COS 26-8
Stand demography as an indicator of ecological resilience in an old-growth mixed conifer forest

Tuesday, August 12, 2014: 10:30 AM
Regency Blrm C, Hyatt Regency Hotel
Carrie R. Levine, Environmental Science, Policy, and Management, University of California, Berkeley, Berkeley, CA
Flora Krivak-Tetley, Ecology & Evolutionary Biology, Dartmouth College, Hanover, NH
John J. Battles, Environmental Science, Policy, and Management, University of California, Berkeley, Berkeley, CA
Background/Question/Methods

Tree species richness in forests is associated with higher levels of ecosystem services and greater resilience in the face of anthropogenic global change. California’s Sierra Nevada mixed conifer forests have historically been a uniquely resilient system due to the evenness of their mixed composition. However, fire exclusion in the region has led to changes in the physical structure of the forest as well as a sharp decrease in the species richness of recruits in the forest understory. This shift from a mixed to homogenous system is likely to increase the susceptibility of the ecosystem to perturbations and to slow recovery after disturbance, resulting in decreased resilience of the forest in the face of natural and anthropogenic disturbances. What are the drivers of this forest reorganization? Answering this question allows us to more accurately model forest trajectories and better manage for a desired resilient state. We measured changes in forest composition and structure over a 20-year period in a 4-ha mapped stand in the northern Sierra Nevada. We used hierarchical models of growth, mortality, and recruitment to estimate changes in stand dynamics of understory and dominant trees to assess which processes were dominating the shift to a more homogenous forest composition.

Results/Conclusions

While the overstory of this forest remains relatively evenly mixed, there is an obvious imbalance in the species composition of understory recruits. White fir and Douglas fir recruited into the understory at a rate of 1.8±0.5 and 0.6±0.2 trees ha-1 yr-1, respectively. Ponderosa pine recruited at a rate of 0.02±0.02 trees ha-1 yr-1, and sugar pine showed no recruitment. Preliminary analyses show that average diameter growth of white fir and Douglas fir did not differ significantly from ponderosa pine and sugar pine for either dominant or understory trees.
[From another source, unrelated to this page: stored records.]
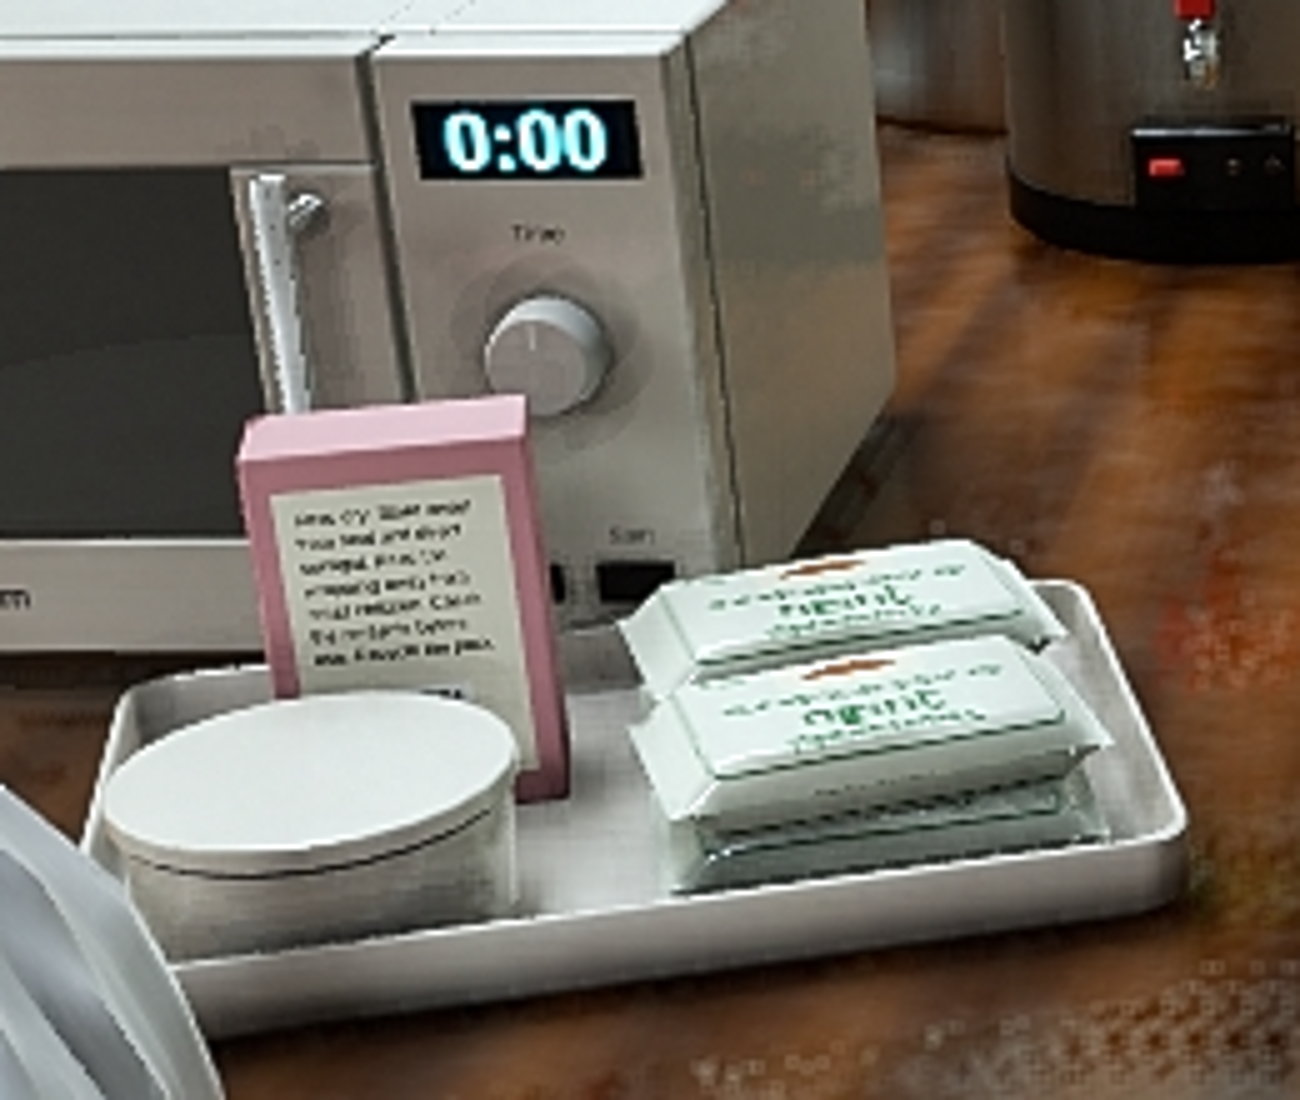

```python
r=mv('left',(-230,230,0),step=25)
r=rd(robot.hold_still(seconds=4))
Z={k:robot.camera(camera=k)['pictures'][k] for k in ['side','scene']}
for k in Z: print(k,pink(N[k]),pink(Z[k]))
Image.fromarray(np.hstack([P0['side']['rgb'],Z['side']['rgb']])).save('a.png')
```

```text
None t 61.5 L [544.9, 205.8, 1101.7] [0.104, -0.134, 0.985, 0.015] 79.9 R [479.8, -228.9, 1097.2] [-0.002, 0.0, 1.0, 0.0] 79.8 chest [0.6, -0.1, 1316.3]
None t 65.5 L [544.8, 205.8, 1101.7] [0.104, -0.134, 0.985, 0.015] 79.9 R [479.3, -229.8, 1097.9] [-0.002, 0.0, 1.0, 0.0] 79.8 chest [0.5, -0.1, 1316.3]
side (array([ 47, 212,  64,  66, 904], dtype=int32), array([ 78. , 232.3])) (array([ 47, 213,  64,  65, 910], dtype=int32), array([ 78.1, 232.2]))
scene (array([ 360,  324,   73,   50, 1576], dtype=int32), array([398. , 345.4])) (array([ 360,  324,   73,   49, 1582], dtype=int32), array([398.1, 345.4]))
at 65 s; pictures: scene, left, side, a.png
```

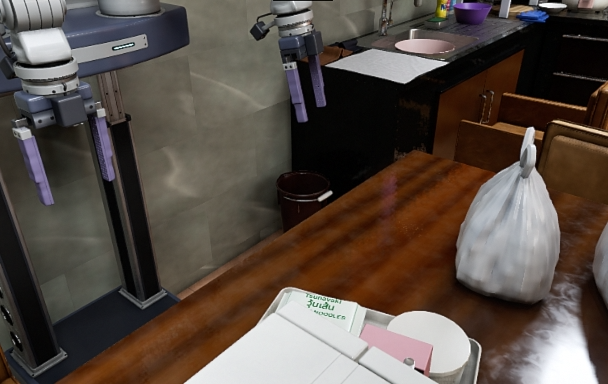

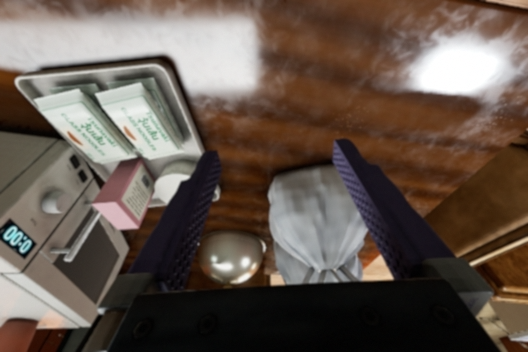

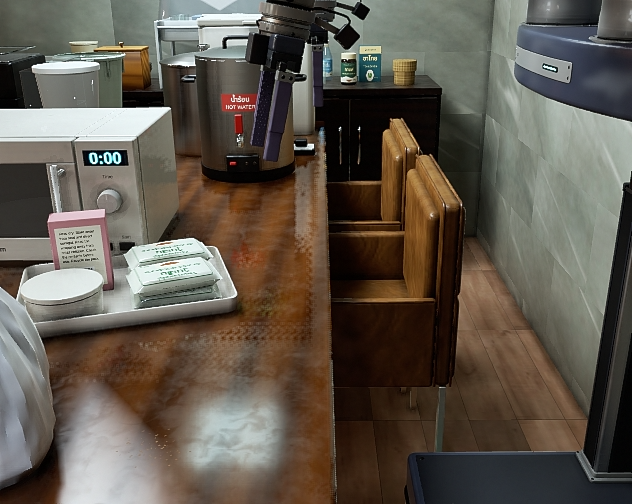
Mortality of these four species was also similar. These results suggest that the main driver of forest reorganization in this system is the lack of recruitment of pines to the forest understory, and eventually to the forest canopy. This mixed conifer forest appears to be nearing a regime shift from a resilient, mixed system to a homogenous system less able to resist disturbance; however, accurately quantifying resilience of slowly changing systems composed of long-lived species has proven difficult. By using proxies for resilience such as species richness, we may be able to better manage forest systems with resilience goals in mind.